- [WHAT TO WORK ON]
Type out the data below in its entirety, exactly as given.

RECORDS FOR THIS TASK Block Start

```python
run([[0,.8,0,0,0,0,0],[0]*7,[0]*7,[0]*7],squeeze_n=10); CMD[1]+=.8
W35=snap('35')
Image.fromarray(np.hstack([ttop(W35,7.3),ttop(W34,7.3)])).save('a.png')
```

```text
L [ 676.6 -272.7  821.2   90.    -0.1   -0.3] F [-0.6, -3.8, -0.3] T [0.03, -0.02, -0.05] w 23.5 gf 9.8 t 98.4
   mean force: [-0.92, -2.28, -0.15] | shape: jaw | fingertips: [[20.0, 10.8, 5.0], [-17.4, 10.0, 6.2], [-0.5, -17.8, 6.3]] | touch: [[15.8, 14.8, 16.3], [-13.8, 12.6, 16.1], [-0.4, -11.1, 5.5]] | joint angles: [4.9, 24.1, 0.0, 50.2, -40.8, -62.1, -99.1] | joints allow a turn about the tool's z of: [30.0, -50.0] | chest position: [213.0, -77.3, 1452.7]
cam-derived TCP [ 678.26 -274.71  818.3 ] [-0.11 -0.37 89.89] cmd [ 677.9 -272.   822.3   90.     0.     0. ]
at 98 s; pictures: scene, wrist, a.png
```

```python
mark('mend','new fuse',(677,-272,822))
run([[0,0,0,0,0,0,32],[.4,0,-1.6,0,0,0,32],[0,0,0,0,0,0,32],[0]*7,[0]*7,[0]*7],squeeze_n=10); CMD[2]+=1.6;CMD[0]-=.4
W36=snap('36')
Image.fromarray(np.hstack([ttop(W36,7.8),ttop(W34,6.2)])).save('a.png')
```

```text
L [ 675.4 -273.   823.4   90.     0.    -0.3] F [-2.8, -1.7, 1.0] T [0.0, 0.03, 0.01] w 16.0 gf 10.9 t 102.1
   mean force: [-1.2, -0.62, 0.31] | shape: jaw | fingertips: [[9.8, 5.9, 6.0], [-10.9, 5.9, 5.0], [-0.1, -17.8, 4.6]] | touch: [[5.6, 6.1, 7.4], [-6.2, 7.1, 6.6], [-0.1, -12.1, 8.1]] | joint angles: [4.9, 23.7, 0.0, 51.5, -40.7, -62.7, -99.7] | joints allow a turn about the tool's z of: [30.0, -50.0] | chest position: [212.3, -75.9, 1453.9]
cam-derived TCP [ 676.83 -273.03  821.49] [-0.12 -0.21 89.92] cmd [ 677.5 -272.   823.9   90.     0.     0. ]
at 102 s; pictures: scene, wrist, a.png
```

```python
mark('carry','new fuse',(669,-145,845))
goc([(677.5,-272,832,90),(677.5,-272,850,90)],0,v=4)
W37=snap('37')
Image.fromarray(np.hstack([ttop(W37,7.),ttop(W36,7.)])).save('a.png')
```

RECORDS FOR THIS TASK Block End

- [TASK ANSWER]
```python
run([[0,.8,0,0,0,0,0],[0]*7,[0]*7,[0]*7],squeeze_n=10); CMD[1]+=.8
W35=snap('35')
Image.fromarray(np.hstack([ttop(W35,7.3),ttop(W34,7.3)])).save('a.png')
```

```text
L [ 676.6 -272.7  821.2   90.    -0.1   -0.3] F [-0.6, -3.8, -0.3] T [0.03, -0.02, -0.05] w 23.5 gf 9.8 t 98.4
   mean force: [-0.92, -2.28, -0.15] | shape: jaw | fingertips: [[20.0, 10.8, 5.0], [-17.4, 10.0, 6.2], [-0.5, -17.8, 6.3]] | touch: [[15.8, 14.8, 16.3], [-13.8, 12.6, 16.1], [-0.4, -11.1, 5.5]] | joint angles: [4.9, 24.1, 0.0, 50.2, -40.8, -62.1, -99.1] | joints allow a turn about the tool's z of: [30.0, -50.0] | chest position: [213.0, -77.3, 1452.7]
cam-derived TCP [ 678.26 -274.71  818.3 ] [-0.11 -0.37 89.89] cmd [ 677.9 -272.   822.3   90.     0.     0. ]
at 98 s; pictures: scene, wrist, a.png
```

```python
mark('mend','new fuse',(677,-272,822))
run([[0,0,0,0,0,0,32],[.4,0,-1.6,0,0,0,32],[0,0,0,0,0,0,32],[0]*7,[0]*7,[0]*7],squeeze_n=10); CMD[2]+=1.6;CMD[0]-=.4
W36=snap('36')
Image.fromarray(np.hstack([ttop(W36,7.8),ttop(W34,6.2)])).save('a.png')
```

```text
L [ 675.4 -273.   823.4   90.     0.    -0.3] F [-2.8, -1.7, 1.0] T [0.0, 0.03, 0.01] w 16.0 gf 10.9 t 102.1
   mean force: [-1.2, -0.62, 0.31] | shape: jaw | fingertips: [[9.8, 5.9, 6.0], [-10.9, 5.9, 5.0], [-0.1, -17.8, 4.6]] | touch: [[5.6, 6.1, 7.4], [-6.2, 7.1, 6.6], [-0.1, -12.1, 8.1]] | joint angles: [4.9, 23.7, 0.0, 51.5, -40.7, -62.7, -99.7] | joints allow a turn about the tool's z of: [30.0, -50.0] | chest position: [212.3, -75.9, 1453.9]
cam-derived TCP [ 676.83 -273.03  821.49] [-0.12 -0.21 89.92] cmd [ 677.5 -272.   823.9   90.     0.     0. ]
at 102 s; pictures: scene, wrist, a.png
```

```python
mark('carry','new fuse',(669,-145,845))
goc([(677.5,-272,832,90),(677.5,-272,850,90)],0,v=4)
W37=snap('37')
Image.fromarray(np.hstack([ttop(W37,7.),ttop(W36,7.)])).save('a.png')
```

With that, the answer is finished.